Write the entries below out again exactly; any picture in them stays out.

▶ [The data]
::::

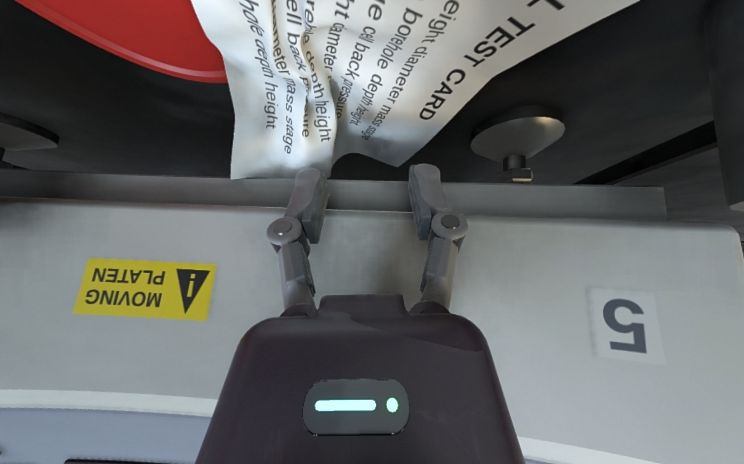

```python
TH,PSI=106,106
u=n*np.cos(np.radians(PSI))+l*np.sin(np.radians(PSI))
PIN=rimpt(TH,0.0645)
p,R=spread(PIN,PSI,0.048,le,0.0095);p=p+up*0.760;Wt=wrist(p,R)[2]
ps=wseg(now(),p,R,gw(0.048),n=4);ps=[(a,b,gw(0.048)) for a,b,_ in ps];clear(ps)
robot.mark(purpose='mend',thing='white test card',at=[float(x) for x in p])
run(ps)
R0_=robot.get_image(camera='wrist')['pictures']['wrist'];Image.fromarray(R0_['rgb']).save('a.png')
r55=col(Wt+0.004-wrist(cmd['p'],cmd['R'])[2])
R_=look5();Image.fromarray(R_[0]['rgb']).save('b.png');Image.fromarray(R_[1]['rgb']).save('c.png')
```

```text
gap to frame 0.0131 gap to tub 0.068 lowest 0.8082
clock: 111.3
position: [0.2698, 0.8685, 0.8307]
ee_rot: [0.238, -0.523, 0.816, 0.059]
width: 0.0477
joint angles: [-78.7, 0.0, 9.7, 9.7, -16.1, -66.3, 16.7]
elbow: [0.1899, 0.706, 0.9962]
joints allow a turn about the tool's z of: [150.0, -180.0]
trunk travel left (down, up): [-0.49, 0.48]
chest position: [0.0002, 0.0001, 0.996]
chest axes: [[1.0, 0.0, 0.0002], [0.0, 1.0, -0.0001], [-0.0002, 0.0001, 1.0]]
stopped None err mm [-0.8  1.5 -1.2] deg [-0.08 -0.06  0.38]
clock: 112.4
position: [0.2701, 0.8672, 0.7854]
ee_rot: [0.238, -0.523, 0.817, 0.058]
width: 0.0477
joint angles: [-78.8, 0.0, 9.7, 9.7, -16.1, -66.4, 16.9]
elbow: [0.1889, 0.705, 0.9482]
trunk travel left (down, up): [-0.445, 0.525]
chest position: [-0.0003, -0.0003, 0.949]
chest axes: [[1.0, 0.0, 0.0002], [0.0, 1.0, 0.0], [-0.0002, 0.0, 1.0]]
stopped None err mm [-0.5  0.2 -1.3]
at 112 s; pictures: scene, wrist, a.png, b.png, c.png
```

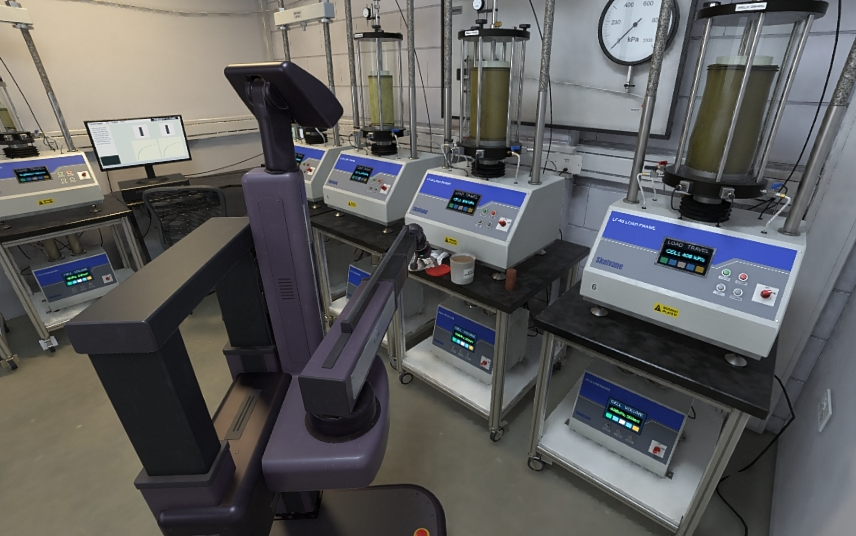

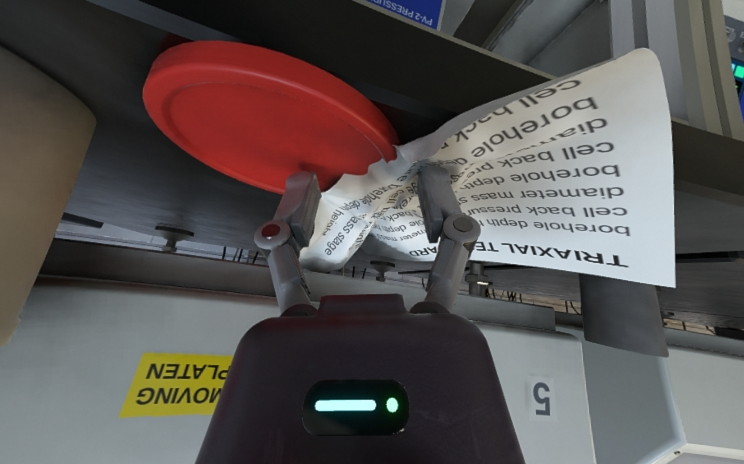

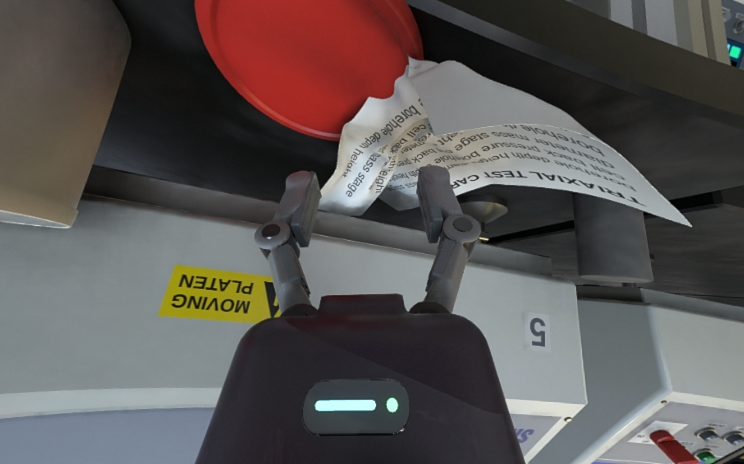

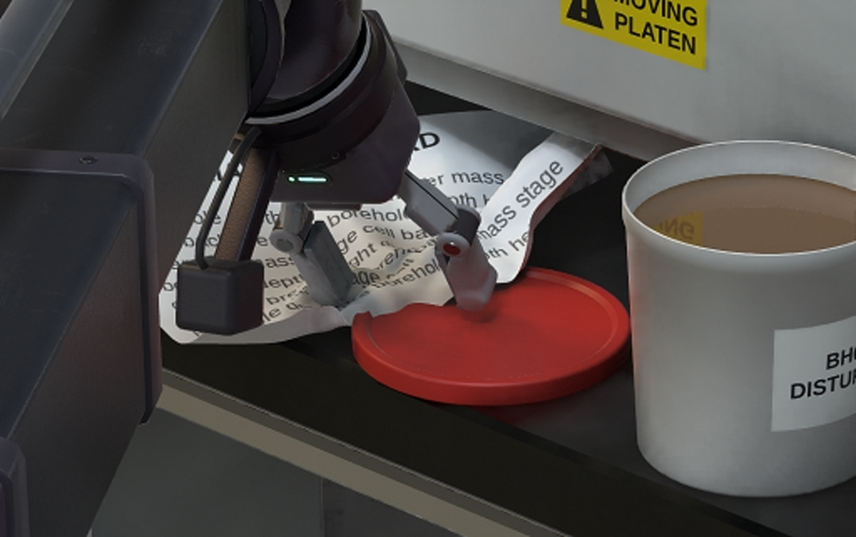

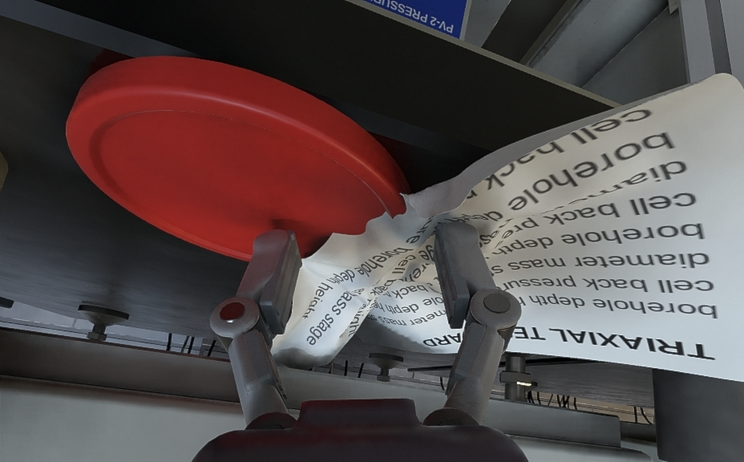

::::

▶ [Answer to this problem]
```python
TH,PSI=106,106
u=n*np.cos(np.radians(PSI))+l*np.sin(np.radians(PSI))
PIN=rimpt(TH,0.0645)
p,R=spread(PIN,PSI,0.048,le,0.0095);p=p+up*0.760;Wt=wrist(p,R)[2]
ps=wseg(now(),p,R,gw(0.048),n=4);ps=[(a,b,gw(0.048)) for a,b,_ in ps];clear(ps)
robot.mark(purpose='mend',thing='white test card',at=[float(x) for x in p])
run(ps)
R0_=robot.get_image(camera='wrist')['pictures']['wrist'];Image.fromarray(R0_['rgb']).save('a.png')
r55=col(Wt+0.004-wrist(cmd['p'],cmd['R'])[2])
R_=look5();Image.fromarray(R_[0]['rgb']).save('b.png');Image.fromarray(R_[1]['rgb']).save('c.png')
```

```text
gap to frame 0.0131 gap to tub 0.068 lowest 0.8082
clock: 111.3
position: [0.2698, 0.8685, 0.8307]
ee_rot: [0.238, -0.523, 0.816, 0.059]
width: 0.0477
joint angles: [-78.7, 0.0, 9.7, 9.7, -16.1, -66.3, 16.7]
elbow: [0.1899, 0.706, 0.9962]
joints allow a turn about the tool's z of: [150.0, -180.0]
trunk travel left (down, up): [-0.49, 0.48]
chest position: [0.0002, 0.0001, 0.996]
chest axes: [[1.0, 0.0, 0.0002], [0.0, 1.0, -0.0001], [-0.0002, 0.0001, 1.0]]
stopped None err mm [-0.8  1.5 -1.2] deg [-0.08 -0.06  0.38]
clock: 112.4
position: [0.2701, 0.8672, 0.7854]
ee_rot: [0.238, -0.523, 0.817, 0.058]
width: 0.0477
joint angles: [-78.8, 0.0, 9.7, 9.7, -16.1, -66.4, 16.9]
elbow: [0.1889, 0.705, 0.9482]
trunk travel left (down, up): [-0.445, 0.525]
chest position: [-0.0003, -0.0003, 0.949]
chest axes: [[1.0, 0.0, 0.0002], [0.0, 1.0, 0.0], [-0.0002, 0.0, 1.0]]
stopped None err mm [-0.5  0.2 -1.3]
at 112 s; pictures: scene, wrist, a.png, b.png, c.png
```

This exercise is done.